Mr. Knussen, who prefers to be called "Olly," is an enormous man who at first made me think of Fafner from Wagner's Rheingold, before he turns himself into a dragon. Once you get past the imposing appearance, though, Olly is more like Arthur Dent from The Hitchhiker's Guide: a sweet and funny man with a healthy appreciation for the absurd. He is constantly making funny quips and asides during rehearsals, about anything from the brass section's mutes to the politically incorrect rehearsal letters ('SS', 'KKK'). Things can get silly at times, but the effect is to set everyone at ease. Working with Olly helps me to appreciate the levity and humor at play in his music, and the music of other supposedly severe serial composers.
Any composer of an opera entitled Higglety Pigglety Pop! would need a great sense of humor. Knussen wrote that opera in 1985, based on a Maurice Sendak story, then adapted it into an orchestral suite called The Way to Castle Yonder, the first piece on tonight's program. It's a curious combination of the whimsical and sophisticated - the New Grove Dictionary has this to say about it:
Here the predominant use of all-interval tetrachords linked into octatonic chains gives rise to a harmonic palette which allows Knussen to incorporate brief allusions to similarly construed passages from Musorgsky or Debussy without any sense of stylistic incongruity.Yikes. That article was written by composer Julian Anderson, whose piece The Book of Hours will represent the youngest generation on tonight's program. Thankfully Anderson's music is rarely as thorny as that sentence. His piece is for a small orchestra with lots of electronic sounds - the second part begins with a scratchily rendered recording of the first part; later an "electronic interlude" several minutes long takes over from the live performers, but we get to finish the piece with a jaunty viola jig.
The younger composers' pieces bracket two longer works by Gunther Schuller.

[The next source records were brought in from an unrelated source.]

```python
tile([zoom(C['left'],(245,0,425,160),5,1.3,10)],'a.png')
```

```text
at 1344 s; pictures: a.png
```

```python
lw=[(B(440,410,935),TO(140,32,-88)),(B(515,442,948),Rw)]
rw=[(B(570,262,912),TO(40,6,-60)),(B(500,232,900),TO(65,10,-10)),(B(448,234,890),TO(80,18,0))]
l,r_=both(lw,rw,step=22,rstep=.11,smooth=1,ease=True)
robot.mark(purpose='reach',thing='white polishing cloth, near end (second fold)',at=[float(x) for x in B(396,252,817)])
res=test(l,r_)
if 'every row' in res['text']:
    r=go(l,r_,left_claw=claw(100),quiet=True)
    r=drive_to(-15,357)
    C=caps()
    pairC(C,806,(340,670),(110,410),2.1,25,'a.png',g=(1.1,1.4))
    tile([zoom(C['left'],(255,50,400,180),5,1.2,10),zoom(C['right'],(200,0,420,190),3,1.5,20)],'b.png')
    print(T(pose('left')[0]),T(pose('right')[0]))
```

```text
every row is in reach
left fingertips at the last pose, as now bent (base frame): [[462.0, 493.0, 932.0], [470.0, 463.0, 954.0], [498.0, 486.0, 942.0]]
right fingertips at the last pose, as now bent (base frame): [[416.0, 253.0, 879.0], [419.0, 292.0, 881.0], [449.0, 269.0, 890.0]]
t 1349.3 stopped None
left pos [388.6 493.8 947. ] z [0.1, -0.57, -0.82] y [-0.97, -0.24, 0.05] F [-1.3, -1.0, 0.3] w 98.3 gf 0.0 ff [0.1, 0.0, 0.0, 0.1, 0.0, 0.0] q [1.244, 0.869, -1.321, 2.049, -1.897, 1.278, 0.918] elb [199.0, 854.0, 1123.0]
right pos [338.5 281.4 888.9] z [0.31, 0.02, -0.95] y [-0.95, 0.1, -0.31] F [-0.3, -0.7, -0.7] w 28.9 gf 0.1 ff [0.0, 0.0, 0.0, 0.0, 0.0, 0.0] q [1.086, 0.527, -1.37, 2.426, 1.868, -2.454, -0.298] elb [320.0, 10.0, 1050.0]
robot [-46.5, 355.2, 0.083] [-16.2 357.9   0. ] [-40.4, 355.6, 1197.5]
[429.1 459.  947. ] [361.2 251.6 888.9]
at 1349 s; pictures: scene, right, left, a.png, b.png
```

Actually a generation separates those two Schuller pieces, Seven Studies on Themes of Paul Klee and Of Reminiscences and Reflections, written respectively in 1959 and 1994. The continuity I hear is mainly in their borrowings from eclectic sources - renaissance polyphony, bebop and free jazz, traditional Arabic music... I like what the New Grove says about the later piece:
In every dimension, [Schuller] has insisted that music be meaningful and engage humanity’s full range of experiences and aspirations. This objective is strikingly exemplified in Of Reminiscences and Reflections, which won the Pulitzer Prize in 1994. An angry and elegiac work, which broke a year of compositional silence following the death of his wife, it conceals within its textures references to music he and his wife experienced together; it is music about the meaning of music.Both Schuller and Knussen were eager to proclaim their love of double basses - apropos of Knussen's request for a more emphatic low E-flat during an early rehearsal, Schuller told us, "I love the bass - you must know the Quartet for Double Basses I wrote!" Knussen said: "I love the bass too, my father was a bass player!" My stand partner, James, added, "I play the bass!" It was just that kind of corny week I guess.
Anyone interested in reading more about Olly Knussen should check out an online interview, "The fantastical world of Oliver Knussen." I also just discovered a website about the fantastical world of new music in general, NewMusicBox. It features a profusion of news and longer articles - last time I was there I found some thoughtful comments by John Adams, written during rehearsals for Doctor Atomic.
1 comment:
Cool program! How's Gunther doing? I've been listening to his String Quartet No.3 (Emerson Quartet recording) quite a bit lately, and we played the Klee Studies last spring. Wild piece of music, and it very much identifies itself as being Schuller. He can actually make an orchestra sound like a big band, and that Twittering Machine movement is off the hook.